‘Wake-up call’: After $500 billion crypto crash, analysts warn market reset exposes leverage risks

With traditional markets closed for the weekend, crypto traders witnessed a massive selloff on Friday evening. After U.S. President Donald Trump confirmed he would impose a 100% tariff on imports from China, more than half a trillion dollars had been wiped out, with the total crypto market falling over 10%.

Crypto liquidations quickly hit $10 billion and neared $20 billion later that evening, and many estimate the full data could be as much as four times that amount. One trader said Friday’s drawdown was, in dollar terms, the largest liquidation event in crypto history.

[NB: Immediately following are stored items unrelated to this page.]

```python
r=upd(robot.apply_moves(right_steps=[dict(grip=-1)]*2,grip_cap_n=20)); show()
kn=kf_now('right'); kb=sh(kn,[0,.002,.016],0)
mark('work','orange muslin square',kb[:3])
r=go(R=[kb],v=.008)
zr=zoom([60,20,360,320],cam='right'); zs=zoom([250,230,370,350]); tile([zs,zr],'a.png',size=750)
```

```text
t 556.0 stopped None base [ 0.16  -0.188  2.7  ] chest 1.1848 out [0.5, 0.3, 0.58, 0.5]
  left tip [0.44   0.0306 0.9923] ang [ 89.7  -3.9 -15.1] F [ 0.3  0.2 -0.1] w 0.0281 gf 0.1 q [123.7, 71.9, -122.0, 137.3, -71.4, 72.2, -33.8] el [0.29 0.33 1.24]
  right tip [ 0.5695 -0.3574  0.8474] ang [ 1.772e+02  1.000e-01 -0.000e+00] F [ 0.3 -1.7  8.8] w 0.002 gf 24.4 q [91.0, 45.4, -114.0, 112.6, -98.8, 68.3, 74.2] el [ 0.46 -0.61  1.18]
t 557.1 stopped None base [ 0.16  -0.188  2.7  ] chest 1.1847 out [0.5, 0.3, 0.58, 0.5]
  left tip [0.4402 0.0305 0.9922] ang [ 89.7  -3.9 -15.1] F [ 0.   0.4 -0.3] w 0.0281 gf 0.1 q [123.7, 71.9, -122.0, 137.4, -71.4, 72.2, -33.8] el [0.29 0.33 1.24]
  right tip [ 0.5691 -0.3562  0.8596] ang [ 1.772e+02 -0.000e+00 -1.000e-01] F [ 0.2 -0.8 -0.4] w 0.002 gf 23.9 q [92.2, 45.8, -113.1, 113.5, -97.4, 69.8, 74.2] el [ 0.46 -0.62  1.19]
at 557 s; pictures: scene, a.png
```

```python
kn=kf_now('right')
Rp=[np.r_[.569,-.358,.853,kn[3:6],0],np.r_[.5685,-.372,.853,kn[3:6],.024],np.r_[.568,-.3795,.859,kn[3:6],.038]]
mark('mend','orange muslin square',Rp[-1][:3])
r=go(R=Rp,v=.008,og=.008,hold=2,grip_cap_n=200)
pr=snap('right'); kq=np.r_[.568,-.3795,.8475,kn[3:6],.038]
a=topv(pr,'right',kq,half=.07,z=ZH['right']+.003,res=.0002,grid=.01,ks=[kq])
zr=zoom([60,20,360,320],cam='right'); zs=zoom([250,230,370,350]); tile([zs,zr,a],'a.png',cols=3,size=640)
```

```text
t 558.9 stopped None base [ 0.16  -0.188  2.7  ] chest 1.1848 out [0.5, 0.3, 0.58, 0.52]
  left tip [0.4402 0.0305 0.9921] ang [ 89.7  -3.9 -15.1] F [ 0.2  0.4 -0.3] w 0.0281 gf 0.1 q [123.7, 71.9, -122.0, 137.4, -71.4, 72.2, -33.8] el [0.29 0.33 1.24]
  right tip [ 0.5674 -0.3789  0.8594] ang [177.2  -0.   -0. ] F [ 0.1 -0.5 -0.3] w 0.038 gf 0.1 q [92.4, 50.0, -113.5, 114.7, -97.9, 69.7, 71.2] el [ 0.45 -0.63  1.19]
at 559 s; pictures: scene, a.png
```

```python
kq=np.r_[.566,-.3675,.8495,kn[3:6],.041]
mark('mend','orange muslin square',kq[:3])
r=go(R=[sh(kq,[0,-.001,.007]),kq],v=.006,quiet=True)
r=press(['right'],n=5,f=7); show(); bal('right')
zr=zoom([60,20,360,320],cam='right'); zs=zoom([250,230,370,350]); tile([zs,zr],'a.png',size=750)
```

Markets began to stabilize over the weekend, though some say the drop was a reminder that, as the crypto market matures, the risks are amplified.

“The arrival of spot crypto ETFs and institutional interest has lulled investors into a false sense of security, but it remains the only market that trades after hours,” said Nic Puckrin, crypto analyst and co-founder of The Coin Bureau. “In this environment, thin liquidity, overleverage, and the involvement of big players make for a toxic cocktail.”

The biggest shock, according to Puckrin, was that traders were forced out of even profitable positions due to auto-deleveraging (ADL) on exchanges. ADL is a risk management mechanism that certainly deserves some scrutiny as exchanges conduct reviews of this mass liquidation event. “At the very least, traders must be more aware of this risk before committing to leveraged or long/short trades,” the analyst said.

Lucas Kiely, CEO and founder of digital asset wealth manager Future Digital Capital Management, noted that the mass liquidation event revealed the extent of the leverage in the market.

“Forecasting the market’s movements during a flash crash like this is about as effective as reading tea leaves to predict one’s fortune. When volatility spikes the way it did on Friday, the best investment approach is a defensive one,” Kiely said. “With whales now controlling so much crypto liquidity, the risk of mass liquidation events has increased. This sell-off is a wake-up call for traders that high leverage is a very dangerous game in a market this illiquid and this close to a cycle top.”

The scale of the liquidations suggests potential involvement of larger institutional players or market makers whose sizable positions may have amplified the cascade effect, according to The Block Research.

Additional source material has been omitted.